Anti-pullout protesters blocked a major highway
near Tel Aviv, disrupted an Israeli army graduation ceremony for new officers,
and tried to march on a highly sensitive religious site in Jerusalem this week.
The three protest actions were launched in just three days by opponents of Prime
Minister Ariel Sharon's plan to evacuate all 21 settlements in the Gaza Strip
and four in the northern West Bank.
At this rate, when the time for withdrawal rolls up late July, the country
will have been paralyzed by the anti-withdrawal camp spearheaded by Jewish settlers.
That is precisely their plan. A group of ultra-nationalist Jews announced recently
that they would bring thousands of people to a disputed religious site holy
to both Jews and Muslims in the Old City of Jerusalem. Police deployed some
3,000 officers in the area this week to keep the group away from the site and
to head off the possibility of violent confrontations with thousands of Palestinians
who had gathered to wait for them.
In the end, only a few dozen demonstrators turned up. But while the protest
was a failure in numeric terms, it was a success in strategic terms the small
number of protesters had forced the police to deploy in large numbers to ensure
there was no flare-up.
Organizers of the event called it a trial run: come the withdrawal from Gaza,
opponents of Sharon's plan have said they will carry out acts of protest and
civil disobedience across Israel including the blocking of major traffic
intersections in an effort to divert Israeli security forces away from
dismantling settlements.
Police minister Gideon Ezra conceded that the protesters in Jerusalem had succeeded
in tying up the security forces. We've got around 3,000 (police) from
all around the country brought into Jerusalem, instead of doing what they have
to do in other places, he said. During a recent trip to the United States,
Sharon said in a television interview that the atmosphere in Israel was like
the eve of a civil war.
Sharon plans to break settler resistance before the withdrawal begins by getting
residents in settlements slated for evacuation to accept compensation and relocate
in Israel proper. He has already met with some prominent settler figures from
Gaza about relocating en masse to a coastal area north of the Strip.

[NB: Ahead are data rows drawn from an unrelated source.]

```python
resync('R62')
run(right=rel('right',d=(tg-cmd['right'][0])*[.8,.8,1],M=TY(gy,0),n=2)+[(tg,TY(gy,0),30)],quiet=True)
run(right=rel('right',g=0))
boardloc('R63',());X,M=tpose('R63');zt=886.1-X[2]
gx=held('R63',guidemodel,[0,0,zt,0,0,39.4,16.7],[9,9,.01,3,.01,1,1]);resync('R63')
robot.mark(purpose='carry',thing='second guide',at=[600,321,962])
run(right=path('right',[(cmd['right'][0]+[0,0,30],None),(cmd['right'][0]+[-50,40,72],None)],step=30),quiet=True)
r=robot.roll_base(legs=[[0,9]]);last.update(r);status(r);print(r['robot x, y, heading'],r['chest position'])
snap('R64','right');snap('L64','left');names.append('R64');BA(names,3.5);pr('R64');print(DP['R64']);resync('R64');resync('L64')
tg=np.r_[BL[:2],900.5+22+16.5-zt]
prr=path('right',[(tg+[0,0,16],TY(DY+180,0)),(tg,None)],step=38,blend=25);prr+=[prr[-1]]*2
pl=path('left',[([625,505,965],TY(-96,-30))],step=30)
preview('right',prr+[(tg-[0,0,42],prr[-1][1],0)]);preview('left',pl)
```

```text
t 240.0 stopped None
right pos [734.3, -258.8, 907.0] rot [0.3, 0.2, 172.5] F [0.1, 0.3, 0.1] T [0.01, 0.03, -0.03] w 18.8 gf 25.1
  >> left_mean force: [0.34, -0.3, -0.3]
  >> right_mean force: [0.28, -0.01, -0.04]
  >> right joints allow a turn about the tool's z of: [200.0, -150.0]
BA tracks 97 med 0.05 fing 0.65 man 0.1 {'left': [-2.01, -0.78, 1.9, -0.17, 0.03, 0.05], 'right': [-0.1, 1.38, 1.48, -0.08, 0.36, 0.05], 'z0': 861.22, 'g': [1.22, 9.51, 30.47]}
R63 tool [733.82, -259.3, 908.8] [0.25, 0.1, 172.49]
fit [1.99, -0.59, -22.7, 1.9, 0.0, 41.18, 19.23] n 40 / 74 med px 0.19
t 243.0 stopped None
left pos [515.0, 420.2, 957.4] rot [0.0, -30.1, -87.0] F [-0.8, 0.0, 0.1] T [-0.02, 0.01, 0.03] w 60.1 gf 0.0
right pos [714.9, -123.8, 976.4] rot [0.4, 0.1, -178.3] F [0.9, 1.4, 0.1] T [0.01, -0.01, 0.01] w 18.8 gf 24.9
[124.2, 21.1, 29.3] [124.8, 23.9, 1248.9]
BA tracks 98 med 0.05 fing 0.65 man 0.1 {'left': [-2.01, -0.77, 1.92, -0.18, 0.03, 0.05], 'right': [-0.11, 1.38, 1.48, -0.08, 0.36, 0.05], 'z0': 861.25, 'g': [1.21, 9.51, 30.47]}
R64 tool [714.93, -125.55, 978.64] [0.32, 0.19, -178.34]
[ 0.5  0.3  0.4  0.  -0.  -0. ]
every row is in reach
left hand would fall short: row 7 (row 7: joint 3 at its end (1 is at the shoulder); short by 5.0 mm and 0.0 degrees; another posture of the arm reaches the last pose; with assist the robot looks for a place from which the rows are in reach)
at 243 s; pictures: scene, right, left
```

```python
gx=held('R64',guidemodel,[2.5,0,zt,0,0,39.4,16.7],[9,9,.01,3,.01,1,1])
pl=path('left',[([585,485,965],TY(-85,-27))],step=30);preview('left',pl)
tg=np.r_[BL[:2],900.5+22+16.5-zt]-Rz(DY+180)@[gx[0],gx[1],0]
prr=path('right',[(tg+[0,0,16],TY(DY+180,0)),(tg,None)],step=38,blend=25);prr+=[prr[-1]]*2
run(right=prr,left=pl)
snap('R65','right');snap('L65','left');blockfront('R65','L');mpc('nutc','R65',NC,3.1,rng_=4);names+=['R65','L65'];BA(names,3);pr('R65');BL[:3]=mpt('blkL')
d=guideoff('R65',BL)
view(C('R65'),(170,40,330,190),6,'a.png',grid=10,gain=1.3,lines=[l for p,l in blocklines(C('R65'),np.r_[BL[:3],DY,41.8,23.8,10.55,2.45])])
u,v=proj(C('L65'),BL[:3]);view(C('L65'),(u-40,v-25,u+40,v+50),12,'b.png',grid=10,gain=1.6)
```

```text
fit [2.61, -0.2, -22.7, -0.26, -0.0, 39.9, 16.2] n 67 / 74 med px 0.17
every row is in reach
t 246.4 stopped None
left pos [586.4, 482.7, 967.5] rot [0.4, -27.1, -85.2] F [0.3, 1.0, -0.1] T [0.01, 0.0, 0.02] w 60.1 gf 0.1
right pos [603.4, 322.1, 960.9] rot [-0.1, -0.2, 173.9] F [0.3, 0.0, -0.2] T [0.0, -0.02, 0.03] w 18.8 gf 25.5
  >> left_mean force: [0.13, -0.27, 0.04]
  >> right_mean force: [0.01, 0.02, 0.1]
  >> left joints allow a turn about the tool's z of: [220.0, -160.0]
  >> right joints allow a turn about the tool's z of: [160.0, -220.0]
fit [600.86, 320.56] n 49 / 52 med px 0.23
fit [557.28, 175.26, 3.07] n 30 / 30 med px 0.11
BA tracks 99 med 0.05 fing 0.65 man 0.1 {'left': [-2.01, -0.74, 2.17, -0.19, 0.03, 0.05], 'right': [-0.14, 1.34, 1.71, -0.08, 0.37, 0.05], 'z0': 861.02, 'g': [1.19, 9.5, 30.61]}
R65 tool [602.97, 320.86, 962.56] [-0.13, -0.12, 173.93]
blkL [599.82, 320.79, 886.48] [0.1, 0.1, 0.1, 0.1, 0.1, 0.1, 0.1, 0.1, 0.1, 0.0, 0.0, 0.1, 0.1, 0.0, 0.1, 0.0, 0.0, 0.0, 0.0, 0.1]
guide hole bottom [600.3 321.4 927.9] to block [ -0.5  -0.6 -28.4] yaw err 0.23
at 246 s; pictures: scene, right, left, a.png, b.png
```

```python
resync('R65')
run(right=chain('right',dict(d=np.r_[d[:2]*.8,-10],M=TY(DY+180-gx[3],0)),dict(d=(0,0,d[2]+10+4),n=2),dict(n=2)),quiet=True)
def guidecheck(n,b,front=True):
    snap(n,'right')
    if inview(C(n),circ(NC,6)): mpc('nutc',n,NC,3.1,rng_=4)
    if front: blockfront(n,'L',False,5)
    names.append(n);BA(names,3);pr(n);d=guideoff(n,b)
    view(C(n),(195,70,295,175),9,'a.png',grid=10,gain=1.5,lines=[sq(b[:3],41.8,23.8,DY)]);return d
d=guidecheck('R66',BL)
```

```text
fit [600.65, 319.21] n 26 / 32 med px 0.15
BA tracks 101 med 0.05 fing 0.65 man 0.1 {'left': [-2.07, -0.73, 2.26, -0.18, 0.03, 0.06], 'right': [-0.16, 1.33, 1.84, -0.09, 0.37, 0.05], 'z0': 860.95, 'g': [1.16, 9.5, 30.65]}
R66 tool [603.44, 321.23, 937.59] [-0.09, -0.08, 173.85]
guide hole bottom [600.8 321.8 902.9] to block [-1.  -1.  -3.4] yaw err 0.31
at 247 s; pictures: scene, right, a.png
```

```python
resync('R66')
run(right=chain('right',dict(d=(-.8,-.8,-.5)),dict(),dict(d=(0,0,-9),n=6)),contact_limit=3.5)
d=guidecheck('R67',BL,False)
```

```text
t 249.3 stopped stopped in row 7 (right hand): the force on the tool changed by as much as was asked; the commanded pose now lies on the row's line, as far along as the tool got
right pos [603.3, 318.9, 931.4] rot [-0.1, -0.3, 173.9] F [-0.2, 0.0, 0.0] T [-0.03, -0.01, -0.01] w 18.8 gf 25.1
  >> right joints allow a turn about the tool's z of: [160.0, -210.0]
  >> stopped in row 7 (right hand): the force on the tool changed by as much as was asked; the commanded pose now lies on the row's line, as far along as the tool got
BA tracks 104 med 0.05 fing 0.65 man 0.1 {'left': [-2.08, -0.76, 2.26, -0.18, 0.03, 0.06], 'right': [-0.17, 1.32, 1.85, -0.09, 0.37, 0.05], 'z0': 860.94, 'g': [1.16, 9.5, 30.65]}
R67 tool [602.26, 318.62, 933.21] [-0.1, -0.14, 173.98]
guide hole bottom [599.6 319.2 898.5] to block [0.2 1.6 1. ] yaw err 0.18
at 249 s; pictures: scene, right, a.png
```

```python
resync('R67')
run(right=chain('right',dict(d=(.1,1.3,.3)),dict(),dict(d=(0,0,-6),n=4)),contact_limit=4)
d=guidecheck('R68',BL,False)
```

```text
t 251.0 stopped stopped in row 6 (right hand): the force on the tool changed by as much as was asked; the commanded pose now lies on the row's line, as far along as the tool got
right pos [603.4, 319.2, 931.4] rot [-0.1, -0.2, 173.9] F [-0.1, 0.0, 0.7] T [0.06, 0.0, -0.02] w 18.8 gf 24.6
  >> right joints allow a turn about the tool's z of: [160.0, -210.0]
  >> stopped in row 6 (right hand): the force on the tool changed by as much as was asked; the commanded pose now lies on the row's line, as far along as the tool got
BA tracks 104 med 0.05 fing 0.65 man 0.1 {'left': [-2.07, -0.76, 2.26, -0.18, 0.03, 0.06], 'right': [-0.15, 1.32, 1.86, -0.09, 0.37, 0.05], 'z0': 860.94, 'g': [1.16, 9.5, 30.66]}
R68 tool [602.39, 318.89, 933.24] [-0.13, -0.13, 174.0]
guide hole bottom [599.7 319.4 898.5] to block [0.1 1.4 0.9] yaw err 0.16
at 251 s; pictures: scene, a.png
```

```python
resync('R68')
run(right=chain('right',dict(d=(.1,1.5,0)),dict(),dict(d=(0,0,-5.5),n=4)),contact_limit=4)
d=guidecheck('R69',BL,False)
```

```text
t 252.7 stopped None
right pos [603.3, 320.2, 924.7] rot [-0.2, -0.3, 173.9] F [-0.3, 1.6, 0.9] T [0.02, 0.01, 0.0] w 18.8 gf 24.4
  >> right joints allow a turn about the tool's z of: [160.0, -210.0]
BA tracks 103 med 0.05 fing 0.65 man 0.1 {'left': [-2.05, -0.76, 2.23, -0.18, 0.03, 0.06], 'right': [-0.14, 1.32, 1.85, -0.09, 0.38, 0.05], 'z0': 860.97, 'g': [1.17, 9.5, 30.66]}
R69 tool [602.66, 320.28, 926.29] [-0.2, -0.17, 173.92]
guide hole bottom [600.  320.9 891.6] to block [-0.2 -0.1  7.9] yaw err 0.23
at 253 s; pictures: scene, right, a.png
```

A growing number of Gaza settlers are talking compensation, but they want the
government to increase the sums being offered. Sharon will be encouraged by
the fact that for them the key issue is not to resist withdrawal but to find
ways to live normal lives once they have been relocated.
But that does not mean that all of about 7,000 settlers in Gaza are ready to
make Sharon's life easy. Some time before the pullout commences, the army is
planning to block all access points to the Strip to stop anti-withdrawal protesters
many from the West Bank which has more than 200,000 settlers.
The military hopes to complete the withdrawal in the space of a month, but
senior officers concede that if thousands of demonstrators do manage to outflank
them and reach the settlements, the operation will become considerably more
complicated and lengthy.
The police and the army have been training special units to deal with settlers
who refuse to leave their homes and who might even resist evacuation. Defense
minister Shaul Mofaz ordered the military this week to draw up a plan for the
collection of army-issued weapons from settlers to ensure that extremists do
not open fire on troops. He has also agreed that troops carrying out the evacuation
will be unarmed.
But the real threat to the withdrawal might not lie in Gaza. Former prime minister
Ehud Barak has spoken recently of a small group of extremists some of whom
are graduates of elite Israeli army units who might be planning to carry out
attacks to thwart the withdrawal.
One target is Sharon himself. In recent months his security has been beefed
up. Security around prime ministers has been tight already since a lone, far-right
assassin gunned down former prime minister Yitzhak Rabin about 10 years ago.
This week two demonstrators carrying signs saying "Jews don't expel Jews"
managed to get into a center between Jerusalem and Tel Aviv where an officers'
graduation ceremony was taking place. They came to within just a few meters
of chief of staff Lt. Gen. Moshe Ya'alon.
The security forces' greatest fear, though, centers on what is possibly the
most hotly disputed piece of real estate on the planet the holy site
in Jerusalem where far-right Jewish demonstrators gathered this week. For Muslims
it is the Haram al-Sharif (Noble Sanctuary) and it is their third holiest site.
The hilltop compound contains the al-Aqsa mosque and is the area from where
Muslims believe Mohammed ascended to heaven. For Jews it is the area where the
two biblical temples stood before they were destroyed, and it is their holiest
site.
The site has sparked bloodshed in the past. A visit by Ariel Sharon to the
compound in September 2000 when he was opposition leader led to violent confrontations
between Palestinians and Israeli security forces, which ultimately escalated
into the second Intifadah (Palestinian uprising). In the early 1980s, a group
of Jewish extremists plotted to blow up mosques there, but were caught in time.
For the Israeli security establishment this could bring the ultimate confrontation:
were extremists to succeed in harming the mosques, their actions would reverberate
throughout the Muslim world, and could precipitate regional violence that would
prevent the withdrawal from taking place.